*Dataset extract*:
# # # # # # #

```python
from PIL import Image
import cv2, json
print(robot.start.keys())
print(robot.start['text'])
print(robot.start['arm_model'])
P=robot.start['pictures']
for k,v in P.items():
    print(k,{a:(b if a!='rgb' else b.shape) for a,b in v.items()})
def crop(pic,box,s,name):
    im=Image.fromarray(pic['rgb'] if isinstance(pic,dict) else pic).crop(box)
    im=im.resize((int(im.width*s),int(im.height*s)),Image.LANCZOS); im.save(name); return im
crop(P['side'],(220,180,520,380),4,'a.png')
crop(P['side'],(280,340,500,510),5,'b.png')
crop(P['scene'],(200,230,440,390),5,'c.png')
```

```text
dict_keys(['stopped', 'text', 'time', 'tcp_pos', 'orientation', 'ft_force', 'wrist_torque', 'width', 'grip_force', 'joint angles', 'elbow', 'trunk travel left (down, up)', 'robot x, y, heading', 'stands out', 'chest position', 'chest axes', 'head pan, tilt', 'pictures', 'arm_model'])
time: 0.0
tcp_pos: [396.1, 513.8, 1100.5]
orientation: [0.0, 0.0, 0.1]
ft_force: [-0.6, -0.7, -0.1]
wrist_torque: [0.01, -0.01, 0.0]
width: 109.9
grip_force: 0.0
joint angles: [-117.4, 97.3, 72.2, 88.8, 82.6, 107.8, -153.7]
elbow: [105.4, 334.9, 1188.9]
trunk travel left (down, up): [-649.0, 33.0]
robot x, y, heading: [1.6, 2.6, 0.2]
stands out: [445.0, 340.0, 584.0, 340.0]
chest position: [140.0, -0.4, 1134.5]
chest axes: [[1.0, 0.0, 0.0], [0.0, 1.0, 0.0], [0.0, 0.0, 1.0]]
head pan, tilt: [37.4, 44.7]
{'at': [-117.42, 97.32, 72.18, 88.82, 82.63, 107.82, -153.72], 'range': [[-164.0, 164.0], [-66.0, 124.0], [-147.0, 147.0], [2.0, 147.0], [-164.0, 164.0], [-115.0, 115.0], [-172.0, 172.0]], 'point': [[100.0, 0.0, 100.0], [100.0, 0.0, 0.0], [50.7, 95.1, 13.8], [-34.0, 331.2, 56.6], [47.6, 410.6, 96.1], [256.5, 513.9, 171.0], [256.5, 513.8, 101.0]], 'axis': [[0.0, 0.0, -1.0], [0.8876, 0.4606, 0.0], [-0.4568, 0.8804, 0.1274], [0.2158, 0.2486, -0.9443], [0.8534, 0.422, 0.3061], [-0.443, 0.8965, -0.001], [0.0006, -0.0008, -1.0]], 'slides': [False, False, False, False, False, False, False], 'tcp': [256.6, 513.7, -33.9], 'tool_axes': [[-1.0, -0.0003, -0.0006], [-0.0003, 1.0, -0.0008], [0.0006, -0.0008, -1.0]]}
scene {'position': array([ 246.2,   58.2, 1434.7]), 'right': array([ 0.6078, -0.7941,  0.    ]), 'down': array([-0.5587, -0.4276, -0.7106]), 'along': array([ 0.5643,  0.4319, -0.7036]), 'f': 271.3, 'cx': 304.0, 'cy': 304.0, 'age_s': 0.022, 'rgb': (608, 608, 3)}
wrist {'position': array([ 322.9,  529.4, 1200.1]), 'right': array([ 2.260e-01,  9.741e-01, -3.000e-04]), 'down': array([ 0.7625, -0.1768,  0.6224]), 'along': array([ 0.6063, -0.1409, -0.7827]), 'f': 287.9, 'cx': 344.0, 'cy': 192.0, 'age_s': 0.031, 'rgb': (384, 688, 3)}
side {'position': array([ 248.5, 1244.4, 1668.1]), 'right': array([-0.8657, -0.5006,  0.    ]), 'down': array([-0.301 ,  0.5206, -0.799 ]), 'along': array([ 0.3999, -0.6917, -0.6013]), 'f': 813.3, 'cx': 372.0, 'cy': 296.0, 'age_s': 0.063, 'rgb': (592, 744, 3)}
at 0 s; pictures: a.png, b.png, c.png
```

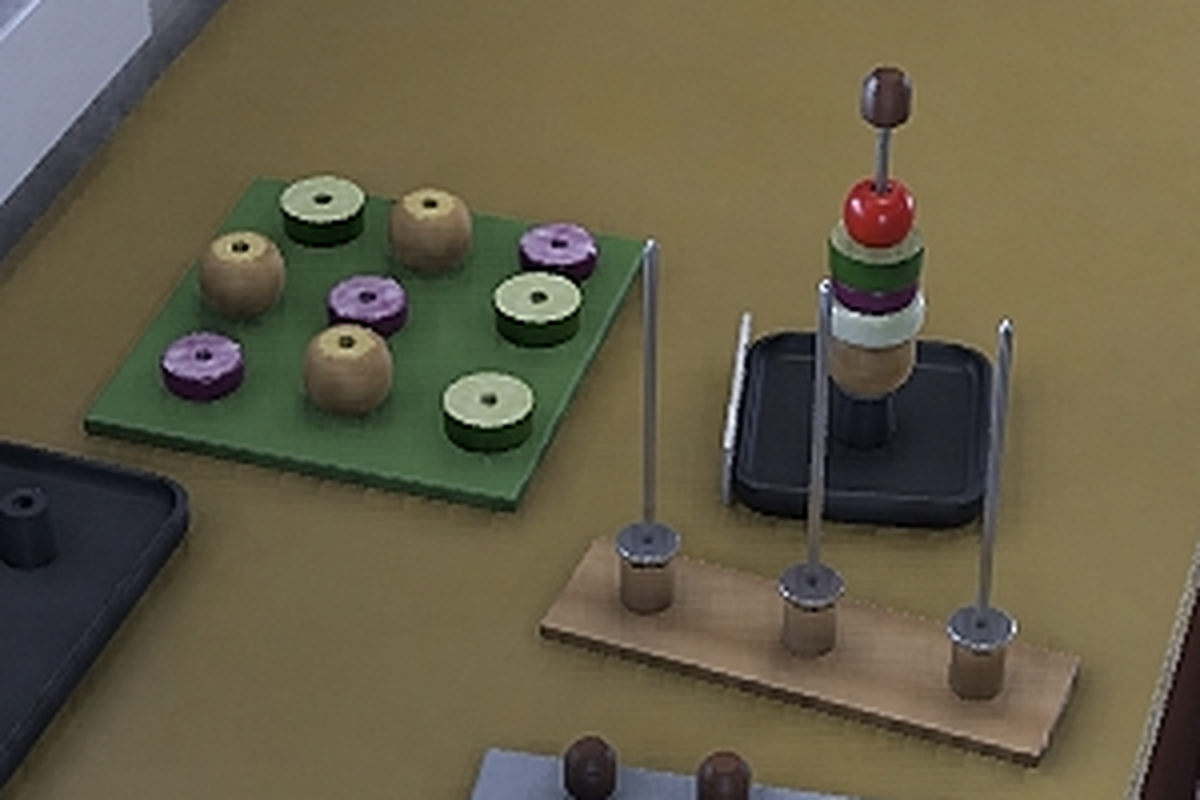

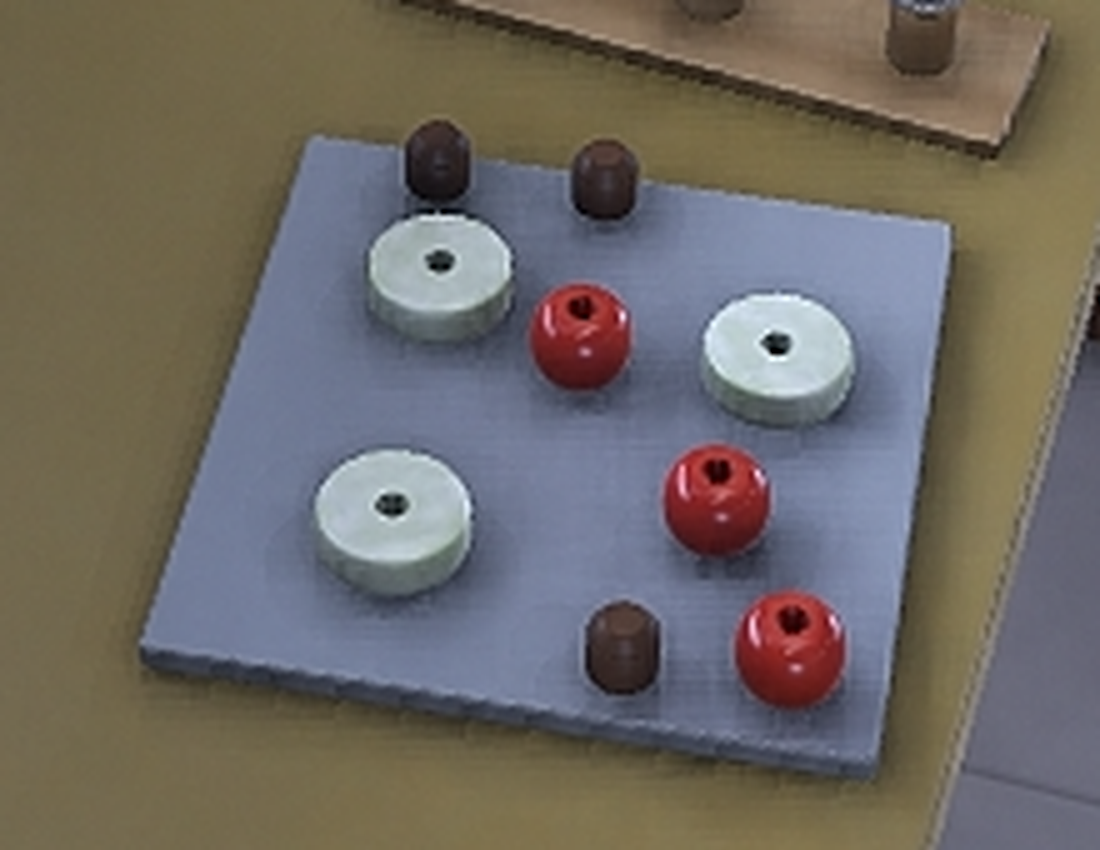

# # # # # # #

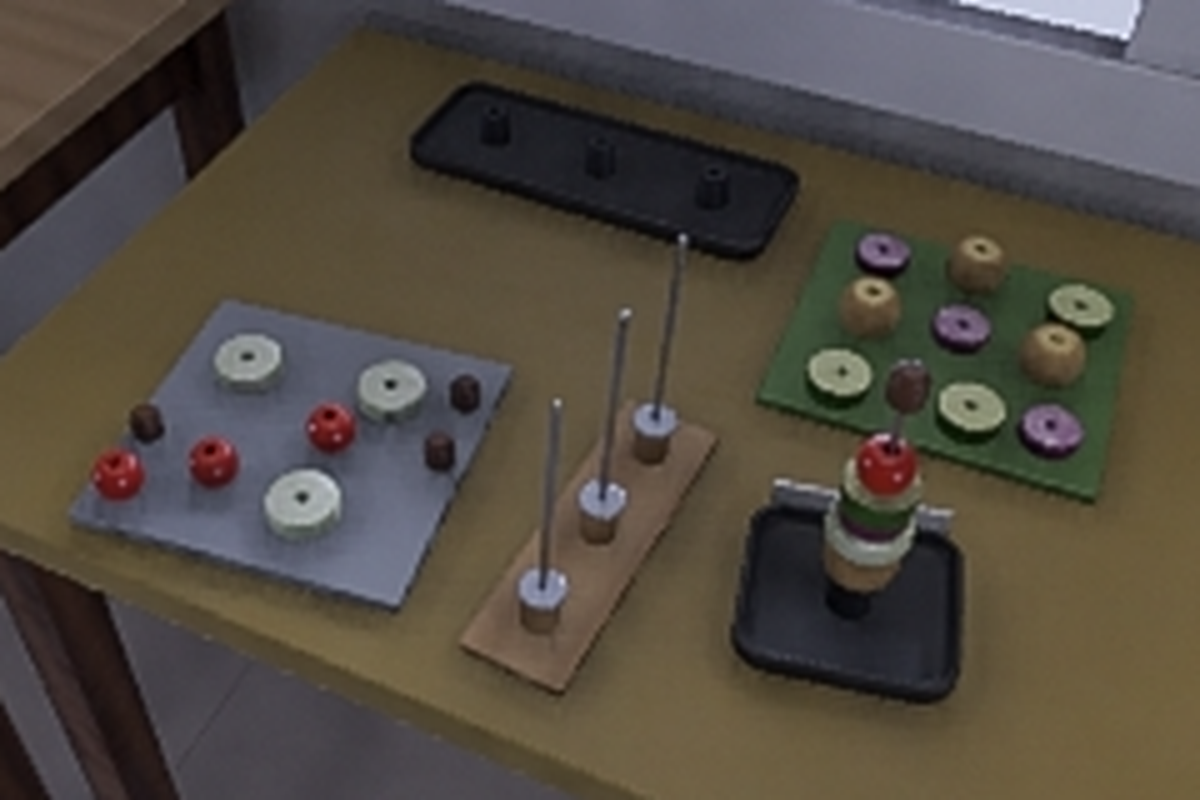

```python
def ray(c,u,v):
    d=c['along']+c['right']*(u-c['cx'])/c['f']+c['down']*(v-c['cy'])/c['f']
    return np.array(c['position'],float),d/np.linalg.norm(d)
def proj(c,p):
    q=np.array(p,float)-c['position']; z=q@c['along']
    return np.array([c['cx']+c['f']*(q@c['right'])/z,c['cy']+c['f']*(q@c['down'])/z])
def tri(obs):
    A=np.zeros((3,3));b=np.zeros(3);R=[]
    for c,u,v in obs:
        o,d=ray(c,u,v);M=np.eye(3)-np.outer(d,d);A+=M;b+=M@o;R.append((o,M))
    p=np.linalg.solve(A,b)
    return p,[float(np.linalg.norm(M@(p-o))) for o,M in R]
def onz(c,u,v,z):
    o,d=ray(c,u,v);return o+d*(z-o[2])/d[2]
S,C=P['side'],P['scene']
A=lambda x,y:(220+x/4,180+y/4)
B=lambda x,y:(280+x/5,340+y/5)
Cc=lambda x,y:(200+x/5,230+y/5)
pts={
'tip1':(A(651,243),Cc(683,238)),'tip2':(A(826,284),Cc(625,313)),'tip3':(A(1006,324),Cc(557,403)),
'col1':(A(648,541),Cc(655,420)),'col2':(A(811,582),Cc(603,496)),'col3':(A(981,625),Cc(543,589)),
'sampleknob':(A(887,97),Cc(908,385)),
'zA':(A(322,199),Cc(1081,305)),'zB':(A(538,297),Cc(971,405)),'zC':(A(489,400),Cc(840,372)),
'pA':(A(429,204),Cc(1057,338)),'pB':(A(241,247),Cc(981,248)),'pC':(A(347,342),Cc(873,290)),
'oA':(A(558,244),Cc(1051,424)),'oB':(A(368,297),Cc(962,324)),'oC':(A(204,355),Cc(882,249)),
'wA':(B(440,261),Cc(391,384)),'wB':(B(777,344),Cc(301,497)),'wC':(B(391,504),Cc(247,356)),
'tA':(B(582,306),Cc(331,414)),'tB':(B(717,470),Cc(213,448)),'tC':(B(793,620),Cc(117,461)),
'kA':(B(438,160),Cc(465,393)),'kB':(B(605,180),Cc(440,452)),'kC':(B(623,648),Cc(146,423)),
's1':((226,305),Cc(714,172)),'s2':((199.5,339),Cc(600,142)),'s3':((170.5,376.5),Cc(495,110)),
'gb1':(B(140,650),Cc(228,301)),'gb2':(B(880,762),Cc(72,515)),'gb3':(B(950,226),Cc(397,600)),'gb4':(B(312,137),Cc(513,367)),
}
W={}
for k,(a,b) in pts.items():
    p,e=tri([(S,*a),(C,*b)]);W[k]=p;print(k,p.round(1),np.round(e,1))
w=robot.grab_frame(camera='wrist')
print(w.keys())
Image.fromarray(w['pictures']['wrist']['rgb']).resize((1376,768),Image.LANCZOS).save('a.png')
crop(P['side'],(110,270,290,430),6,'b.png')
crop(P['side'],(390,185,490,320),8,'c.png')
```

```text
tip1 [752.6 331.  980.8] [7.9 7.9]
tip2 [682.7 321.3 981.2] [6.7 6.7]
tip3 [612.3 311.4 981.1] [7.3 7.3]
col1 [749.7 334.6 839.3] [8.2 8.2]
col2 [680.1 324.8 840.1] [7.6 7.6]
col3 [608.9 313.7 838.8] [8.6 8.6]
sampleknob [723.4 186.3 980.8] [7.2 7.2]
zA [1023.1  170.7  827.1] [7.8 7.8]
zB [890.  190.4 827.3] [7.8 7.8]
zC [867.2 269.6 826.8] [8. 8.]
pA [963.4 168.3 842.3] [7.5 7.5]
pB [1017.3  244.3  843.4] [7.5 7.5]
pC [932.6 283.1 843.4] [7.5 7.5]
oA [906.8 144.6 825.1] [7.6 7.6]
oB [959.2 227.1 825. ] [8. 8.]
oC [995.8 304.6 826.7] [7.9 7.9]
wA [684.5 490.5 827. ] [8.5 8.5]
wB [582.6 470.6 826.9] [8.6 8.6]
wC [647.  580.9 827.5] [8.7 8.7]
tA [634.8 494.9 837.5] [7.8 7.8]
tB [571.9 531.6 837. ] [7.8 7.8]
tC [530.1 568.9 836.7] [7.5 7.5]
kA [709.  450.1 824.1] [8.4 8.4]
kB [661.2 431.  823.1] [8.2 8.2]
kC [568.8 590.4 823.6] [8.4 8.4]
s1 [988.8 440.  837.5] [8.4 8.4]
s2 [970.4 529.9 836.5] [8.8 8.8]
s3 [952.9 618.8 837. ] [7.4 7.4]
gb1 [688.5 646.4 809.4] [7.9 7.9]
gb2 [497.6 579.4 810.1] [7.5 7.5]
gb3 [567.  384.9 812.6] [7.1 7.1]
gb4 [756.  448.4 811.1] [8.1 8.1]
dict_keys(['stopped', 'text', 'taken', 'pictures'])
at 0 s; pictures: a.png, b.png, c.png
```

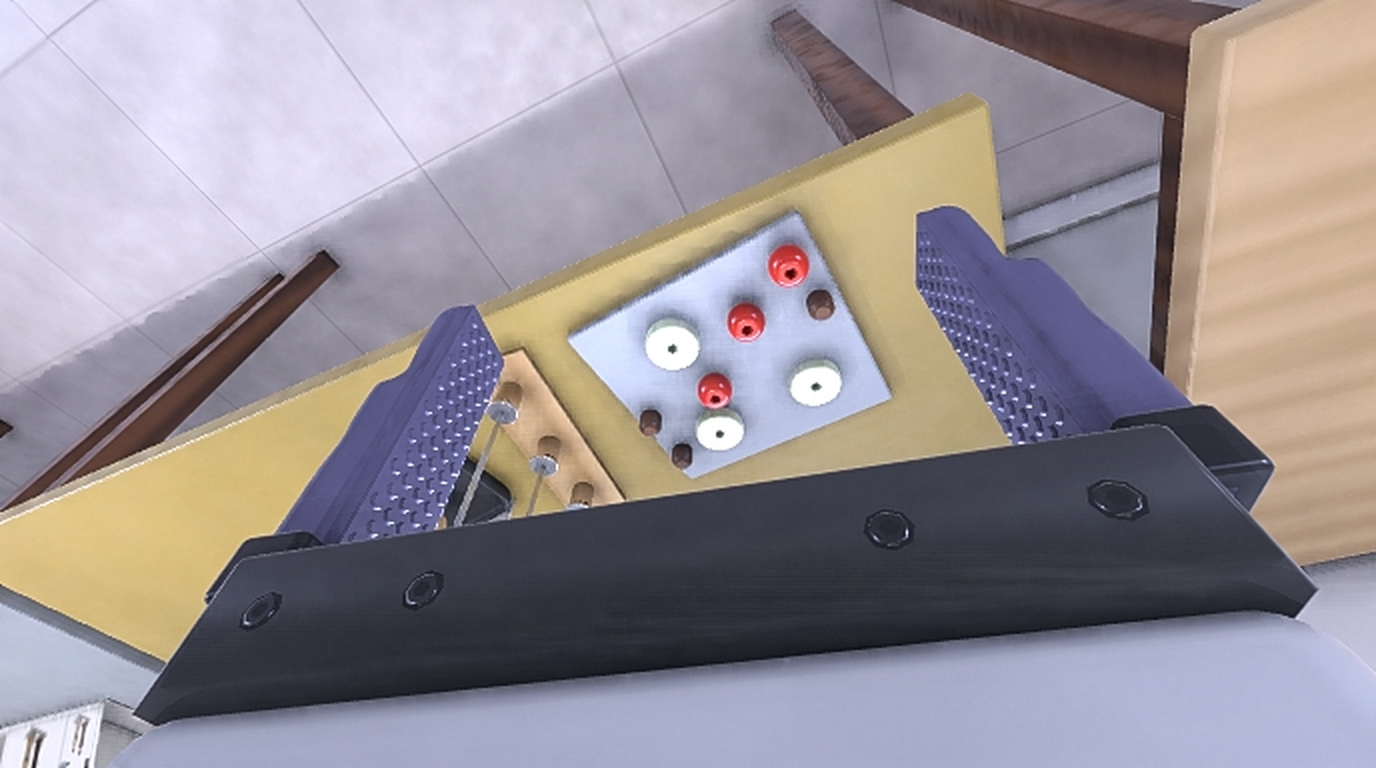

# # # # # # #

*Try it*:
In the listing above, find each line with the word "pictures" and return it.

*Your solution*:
P=robot.start['pictures']
dict_keys(['stopped', 'text', 'time', 'tcp_pos', 'orientation', 'ft_force', 'wrist_torque', 'width', 'grip_force', 'joint angles', 'elbow', 'trunk travel left (down, up)', 'robot x, y, heading', 'stands out', 'chest position', 'chest axes', 'head pan, tilt', 'pictures', 'arm_model'])
at 0 s; pictures: a.png, b.png, c.png
Image.fromarray(w['pictures']['wrist']['rgb']).resize((1376,768),Image.LANCZOS).save('a.png')
dict_keys(['stopped', 'text', 'taken', 'pictures'])
at 0 s; pictures: a.png, b.png, c.png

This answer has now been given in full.